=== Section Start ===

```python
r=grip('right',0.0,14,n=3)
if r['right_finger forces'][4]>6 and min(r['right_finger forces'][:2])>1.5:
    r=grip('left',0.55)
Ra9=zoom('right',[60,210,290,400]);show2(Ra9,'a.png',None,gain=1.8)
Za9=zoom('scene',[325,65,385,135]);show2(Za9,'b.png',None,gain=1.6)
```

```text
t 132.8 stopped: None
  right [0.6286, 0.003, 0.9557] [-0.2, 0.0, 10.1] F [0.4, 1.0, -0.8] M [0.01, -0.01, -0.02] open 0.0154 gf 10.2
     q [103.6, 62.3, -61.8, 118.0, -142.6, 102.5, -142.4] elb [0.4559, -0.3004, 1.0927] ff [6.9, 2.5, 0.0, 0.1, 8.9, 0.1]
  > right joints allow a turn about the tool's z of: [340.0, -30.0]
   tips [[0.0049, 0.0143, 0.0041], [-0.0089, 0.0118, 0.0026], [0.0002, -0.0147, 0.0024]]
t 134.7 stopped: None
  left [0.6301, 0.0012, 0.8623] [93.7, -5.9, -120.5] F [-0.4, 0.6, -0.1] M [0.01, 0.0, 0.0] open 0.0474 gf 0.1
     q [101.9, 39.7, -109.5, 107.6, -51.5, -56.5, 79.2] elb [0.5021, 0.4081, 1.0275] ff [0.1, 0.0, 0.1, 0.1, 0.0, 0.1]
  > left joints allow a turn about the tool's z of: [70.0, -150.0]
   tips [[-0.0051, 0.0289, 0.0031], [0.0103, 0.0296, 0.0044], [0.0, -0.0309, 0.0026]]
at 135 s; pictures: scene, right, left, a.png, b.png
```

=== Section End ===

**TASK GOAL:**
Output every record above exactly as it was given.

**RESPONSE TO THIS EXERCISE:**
```python
r=grip('right',0.0,14,n=3)
if r['right_finger forces'][4]>6 and min(r['right_finger forces'][:2])>1.5:
    r=grip('left',0.55)
Ra9=zoom('right',[60,210,290,400]);show2(Ra9,'a.png',None,gain=1.8)
Za9=zoom('scene',[325,65,385,135]);show2(Za9,'b.png',None,gain=1.6)
```

```text
t 132.8 stopped: None
  right [0.6286, 0.003, 0.9557] [-0.2, 0.0, 10.1] F [0.4, 1.0, -0.8] M [0.01, -0.01, -0.02] open 0.0154 gf 10.2
     q [103.6, 62.3, -61.8, 118.0, -142.6, 102.5, -142.4] elb [0.4559, -0.3004, 1.0927] ff [6.9, 2.5, 0.0, 0.1, 8.9, 0.1]
  > right joints allow a turn about the tool's z of: [340.0, -30.0]
   tips [[0.0049, 0.0143, 0.0041], [-0.0089, 0.0118, 0.0026], [0.0002, -0.0147, 0.0024]]
t 134.7 stopped: None
  left [0.6301, 0.0012, 0.8623] [93.7, -5.9, -120.5] F [-0.4, 0.6, -0.1] M [0.01, 0.0, 0.0] open 0.0474 gf 0.1
     q [101.9, 39.7, -109.5, 107.6, -51.5, -56.5, 79.2] elb [0.5021, 0.4081, 1.0275] ff [0.1, 0.0, 0.1, 0.1, 0.0, 0.1]
  > left joints allow a turn about the tool's z of: [70.0, -150.0]
   tips [[-0.0051, 0.0289, 0.0031], [0.0103, 0.0296, 0.0044], [0.0, -0.0309, 0.0026]]
at 135 s; pictures: scene, right, left, a.png, b.png
```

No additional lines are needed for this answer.